Bringing a baby home from the hospital can be a scary time for parents during the first few months as an expanding family. The list of things to worry about as a child develops can seem endless, and the baby’s head shape may be on that list. Often the head shape issue is caused by a benign condition called Positional Plagiocephaly. Your doctor will help you make sure this isn’t caused by a more serious condition called Craniosynostosis .
What is Positional Plagiocephaly?
When babies are born, their skulls are soft, which helps them pass through the birth canal. It can take 9-18 months for a baby’s skull to fully form. During this time, some babies develop positional plagiocephaly. This condition is also known as flat head, trapezoid head, flat head. This means there is a flat area on the back or side of the head. Positional plagiocephaly does not affect brain growth or development; This is entirely a matter of shape.
Causes of Positional Plagiocephaly?
A flat area on the back or side of the head is usually caused by repeated pressure on the same area. This often happens when a child chooses to rest his or her head in the same spot, which causes the head to distort. Other reasons include:
- Position of the baby in the womb that puts pressure on the baby’s head
- More than one baby in the same pregnancy; birth of twins, triplets
- Spending too much time lying on your back
- Torticollis (a tight muscle on one side of the neck) can cause the head to tilt to one side or make it difficult to turn the head
Important NOTE: It is recommended that babies be placed on their back for safe sleep. This is crucial to reduce the risk of Sudden Infant Death Syndrome (SIDS). Babies are placed face down only with parental supervision and while awake.

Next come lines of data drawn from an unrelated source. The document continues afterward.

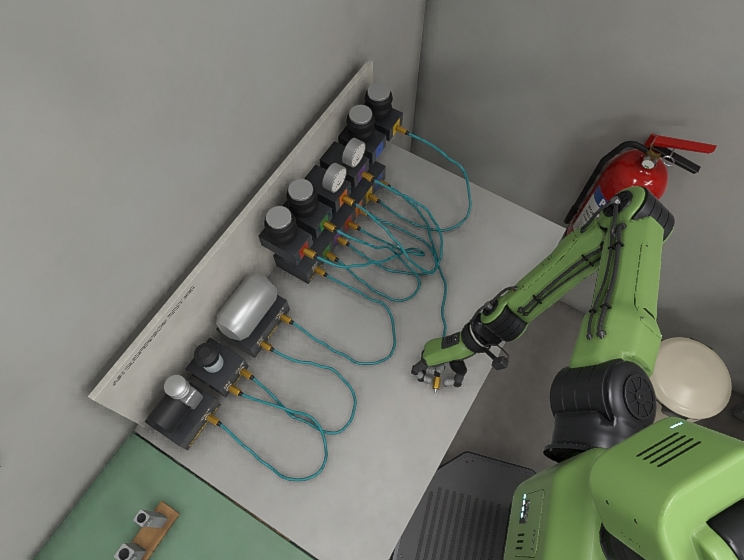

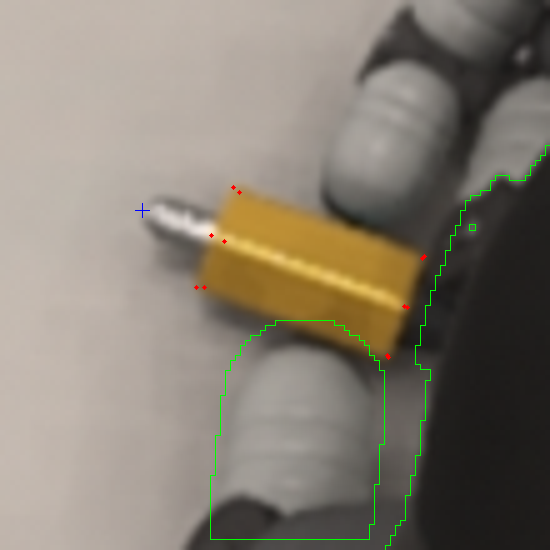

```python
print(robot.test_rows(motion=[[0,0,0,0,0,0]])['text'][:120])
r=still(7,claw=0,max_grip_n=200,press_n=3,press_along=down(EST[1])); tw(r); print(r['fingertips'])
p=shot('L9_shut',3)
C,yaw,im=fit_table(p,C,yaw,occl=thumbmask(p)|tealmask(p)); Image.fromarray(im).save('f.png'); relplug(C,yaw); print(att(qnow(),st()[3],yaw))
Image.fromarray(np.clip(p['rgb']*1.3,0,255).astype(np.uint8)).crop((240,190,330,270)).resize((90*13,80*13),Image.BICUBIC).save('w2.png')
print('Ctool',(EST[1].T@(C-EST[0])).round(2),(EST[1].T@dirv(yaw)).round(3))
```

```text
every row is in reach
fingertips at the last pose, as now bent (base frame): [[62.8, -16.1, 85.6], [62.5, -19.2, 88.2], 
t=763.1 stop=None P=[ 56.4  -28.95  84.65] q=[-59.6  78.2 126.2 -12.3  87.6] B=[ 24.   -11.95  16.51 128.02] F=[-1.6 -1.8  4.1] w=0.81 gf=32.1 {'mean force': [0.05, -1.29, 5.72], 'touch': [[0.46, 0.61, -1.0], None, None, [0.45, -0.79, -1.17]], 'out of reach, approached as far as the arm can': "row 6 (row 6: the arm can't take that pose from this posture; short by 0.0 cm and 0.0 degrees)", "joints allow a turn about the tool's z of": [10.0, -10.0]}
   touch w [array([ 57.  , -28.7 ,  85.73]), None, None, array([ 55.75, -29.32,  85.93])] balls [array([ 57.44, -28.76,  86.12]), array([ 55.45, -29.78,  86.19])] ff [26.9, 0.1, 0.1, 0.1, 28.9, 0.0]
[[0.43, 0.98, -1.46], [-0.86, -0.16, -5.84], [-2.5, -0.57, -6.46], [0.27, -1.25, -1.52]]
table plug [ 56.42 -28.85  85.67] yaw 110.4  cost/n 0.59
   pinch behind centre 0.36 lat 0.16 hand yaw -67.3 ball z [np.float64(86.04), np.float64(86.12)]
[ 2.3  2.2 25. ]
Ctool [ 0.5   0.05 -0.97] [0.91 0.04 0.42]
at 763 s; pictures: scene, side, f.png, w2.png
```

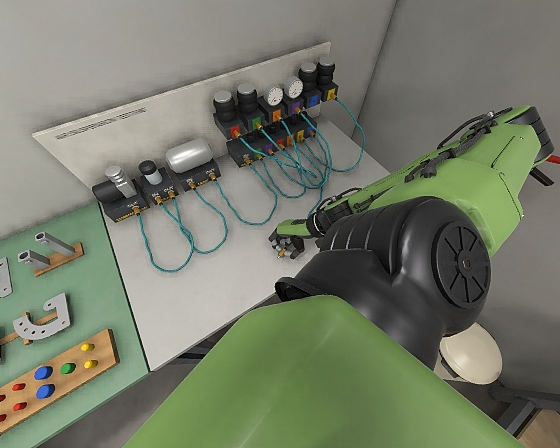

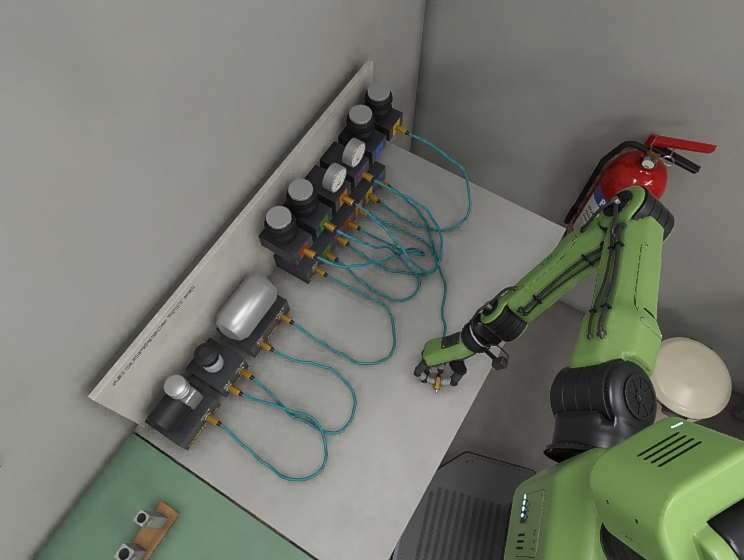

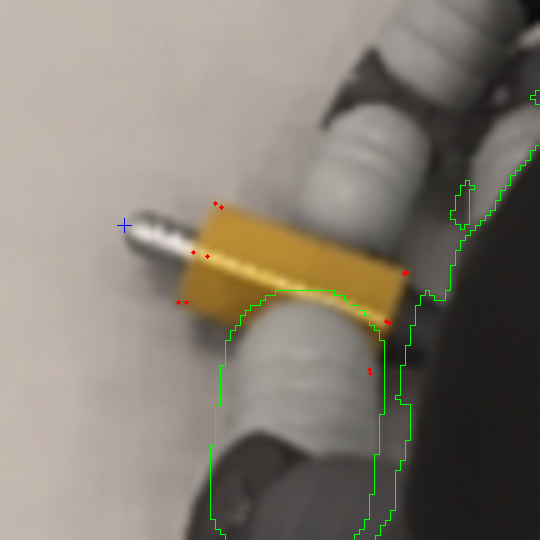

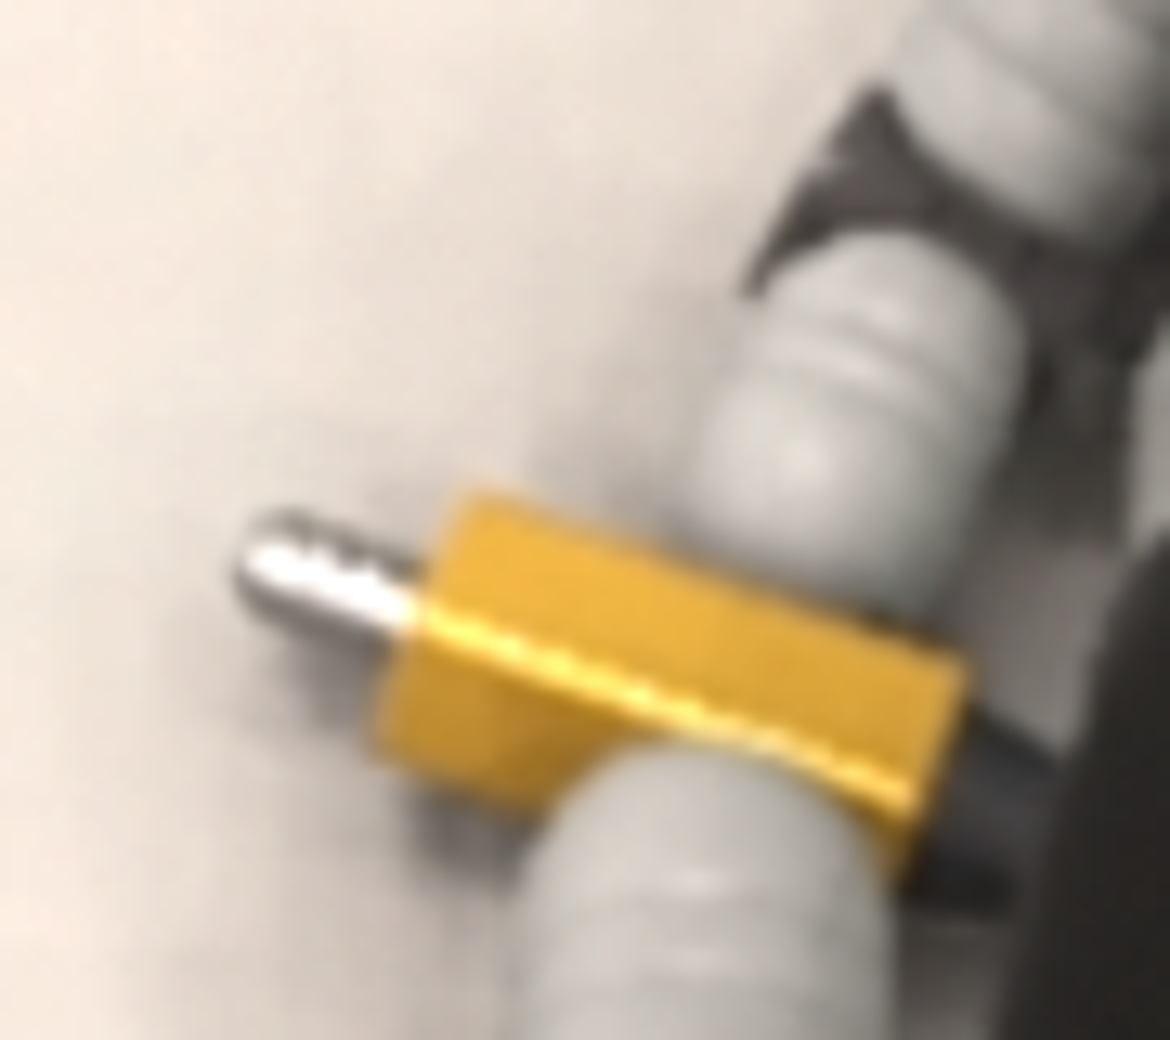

How is Positional Plagiocephaly Treated?
In many children, the flattening resolves on its own as the child becomes more mobile and lies less on the affected area. Other techniques are:
- With your child lying on his back, turn his head slightly to the side that is not flat. This is the “non-preferred side.” Switching sides takes pressure off the flat spot. DO NOT use any support material to hold the head in place; It can block the face and prevent the child from breathing.

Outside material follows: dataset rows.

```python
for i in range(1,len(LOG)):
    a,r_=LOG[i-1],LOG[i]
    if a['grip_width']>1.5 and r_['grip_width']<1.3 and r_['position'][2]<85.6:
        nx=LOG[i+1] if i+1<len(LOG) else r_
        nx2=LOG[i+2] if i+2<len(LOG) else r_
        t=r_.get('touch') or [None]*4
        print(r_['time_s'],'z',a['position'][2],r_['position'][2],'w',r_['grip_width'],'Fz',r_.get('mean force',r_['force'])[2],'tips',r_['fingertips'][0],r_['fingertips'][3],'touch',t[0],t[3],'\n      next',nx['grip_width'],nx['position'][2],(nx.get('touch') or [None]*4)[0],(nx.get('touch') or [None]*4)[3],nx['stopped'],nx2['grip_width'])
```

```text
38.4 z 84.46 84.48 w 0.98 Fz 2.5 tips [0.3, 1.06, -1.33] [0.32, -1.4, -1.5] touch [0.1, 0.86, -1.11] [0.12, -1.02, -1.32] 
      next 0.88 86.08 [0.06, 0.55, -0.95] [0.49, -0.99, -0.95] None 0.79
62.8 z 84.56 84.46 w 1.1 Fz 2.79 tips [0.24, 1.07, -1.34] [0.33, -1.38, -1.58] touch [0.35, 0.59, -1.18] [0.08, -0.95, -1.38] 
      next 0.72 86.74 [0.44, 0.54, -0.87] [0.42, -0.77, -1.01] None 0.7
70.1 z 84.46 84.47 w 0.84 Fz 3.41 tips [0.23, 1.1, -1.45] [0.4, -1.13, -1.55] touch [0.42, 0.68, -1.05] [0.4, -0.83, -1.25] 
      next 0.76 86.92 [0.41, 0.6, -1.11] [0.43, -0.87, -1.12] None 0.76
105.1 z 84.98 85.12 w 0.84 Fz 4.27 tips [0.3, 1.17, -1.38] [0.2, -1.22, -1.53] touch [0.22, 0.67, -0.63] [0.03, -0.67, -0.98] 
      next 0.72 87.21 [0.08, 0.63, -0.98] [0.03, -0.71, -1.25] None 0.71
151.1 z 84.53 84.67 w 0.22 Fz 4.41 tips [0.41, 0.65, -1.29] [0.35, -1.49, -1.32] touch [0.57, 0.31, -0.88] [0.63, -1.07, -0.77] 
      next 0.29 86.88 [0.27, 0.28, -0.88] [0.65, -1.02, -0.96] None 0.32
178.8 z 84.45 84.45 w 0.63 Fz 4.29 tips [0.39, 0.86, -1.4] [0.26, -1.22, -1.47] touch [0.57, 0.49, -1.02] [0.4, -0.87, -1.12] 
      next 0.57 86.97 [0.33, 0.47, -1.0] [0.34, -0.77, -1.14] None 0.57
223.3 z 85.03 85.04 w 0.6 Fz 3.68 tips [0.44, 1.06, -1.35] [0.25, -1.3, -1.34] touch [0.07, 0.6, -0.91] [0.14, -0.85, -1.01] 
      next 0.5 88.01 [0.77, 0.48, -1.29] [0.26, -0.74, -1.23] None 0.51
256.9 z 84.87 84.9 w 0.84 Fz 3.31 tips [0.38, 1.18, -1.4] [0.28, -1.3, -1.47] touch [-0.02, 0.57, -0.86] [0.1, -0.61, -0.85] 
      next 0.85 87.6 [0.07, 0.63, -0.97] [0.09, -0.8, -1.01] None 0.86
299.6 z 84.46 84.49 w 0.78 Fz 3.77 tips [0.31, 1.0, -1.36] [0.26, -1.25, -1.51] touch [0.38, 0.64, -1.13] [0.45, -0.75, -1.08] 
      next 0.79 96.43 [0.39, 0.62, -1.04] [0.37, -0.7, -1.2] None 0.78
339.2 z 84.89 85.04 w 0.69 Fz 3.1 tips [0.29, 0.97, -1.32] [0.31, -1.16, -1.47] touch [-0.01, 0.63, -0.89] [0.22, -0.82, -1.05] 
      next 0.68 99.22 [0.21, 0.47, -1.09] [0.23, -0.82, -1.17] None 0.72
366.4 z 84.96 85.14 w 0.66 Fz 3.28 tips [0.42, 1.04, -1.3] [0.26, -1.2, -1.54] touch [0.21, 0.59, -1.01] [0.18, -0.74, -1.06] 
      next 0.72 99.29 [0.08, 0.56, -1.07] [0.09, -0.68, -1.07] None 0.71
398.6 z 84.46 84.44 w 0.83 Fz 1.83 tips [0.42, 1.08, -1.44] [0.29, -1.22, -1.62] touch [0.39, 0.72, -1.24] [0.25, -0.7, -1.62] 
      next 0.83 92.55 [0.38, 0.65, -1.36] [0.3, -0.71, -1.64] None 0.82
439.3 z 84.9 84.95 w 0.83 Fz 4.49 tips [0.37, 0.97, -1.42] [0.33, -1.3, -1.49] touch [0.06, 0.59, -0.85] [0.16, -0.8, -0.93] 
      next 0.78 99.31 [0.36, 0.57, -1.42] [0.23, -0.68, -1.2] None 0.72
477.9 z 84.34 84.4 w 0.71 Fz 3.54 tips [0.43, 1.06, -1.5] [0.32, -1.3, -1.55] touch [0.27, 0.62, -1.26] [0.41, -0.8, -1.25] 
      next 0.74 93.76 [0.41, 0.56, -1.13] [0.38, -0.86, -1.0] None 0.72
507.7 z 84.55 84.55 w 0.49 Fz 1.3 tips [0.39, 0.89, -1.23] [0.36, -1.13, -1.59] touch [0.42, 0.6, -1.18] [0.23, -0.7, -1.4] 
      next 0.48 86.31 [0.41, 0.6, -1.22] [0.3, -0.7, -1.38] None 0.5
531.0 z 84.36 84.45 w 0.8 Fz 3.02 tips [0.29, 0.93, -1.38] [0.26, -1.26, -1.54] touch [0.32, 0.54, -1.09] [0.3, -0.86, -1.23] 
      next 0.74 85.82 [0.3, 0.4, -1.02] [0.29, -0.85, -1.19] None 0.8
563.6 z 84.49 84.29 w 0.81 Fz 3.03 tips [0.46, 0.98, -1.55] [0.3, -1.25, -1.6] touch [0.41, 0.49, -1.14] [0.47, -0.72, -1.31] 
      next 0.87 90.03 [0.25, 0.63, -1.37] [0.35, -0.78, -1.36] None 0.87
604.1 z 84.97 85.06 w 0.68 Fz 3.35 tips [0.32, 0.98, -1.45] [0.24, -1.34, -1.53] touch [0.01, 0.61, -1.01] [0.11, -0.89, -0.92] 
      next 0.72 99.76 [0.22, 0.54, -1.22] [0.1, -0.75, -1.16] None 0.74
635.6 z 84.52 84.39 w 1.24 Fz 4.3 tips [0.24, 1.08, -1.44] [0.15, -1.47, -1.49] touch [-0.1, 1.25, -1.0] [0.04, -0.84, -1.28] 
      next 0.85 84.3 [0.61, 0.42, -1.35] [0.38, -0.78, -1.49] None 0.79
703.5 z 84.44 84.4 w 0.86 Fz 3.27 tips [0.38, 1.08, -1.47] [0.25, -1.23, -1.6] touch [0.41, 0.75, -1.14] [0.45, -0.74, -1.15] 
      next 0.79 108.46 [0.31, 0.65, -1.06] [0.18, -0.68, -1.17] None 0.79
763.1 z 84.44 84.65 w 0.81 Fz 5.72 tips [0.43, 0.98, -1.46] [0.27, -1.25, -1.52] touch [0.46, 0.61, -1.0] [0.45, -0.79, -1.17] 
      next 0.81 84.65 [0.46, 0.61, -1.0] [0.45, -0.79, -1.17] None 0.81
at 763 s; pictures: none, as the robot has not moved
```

- Place a toy or velcro wrist rattle in your child’s left or right hand and encourage him to look at his non-preferred side, taking pressure off the flat side. You can also keep toys on the non-preferred side to encourage looking in that direction.
- While awake, limit the time your baby spends in a swing or baby carrier. If your child can sit, it will take pressure off the back of his head and build neck strength.
- For infants who cannot sit for long periods of time, increase supervised tummy time (prone position) while the child is awake.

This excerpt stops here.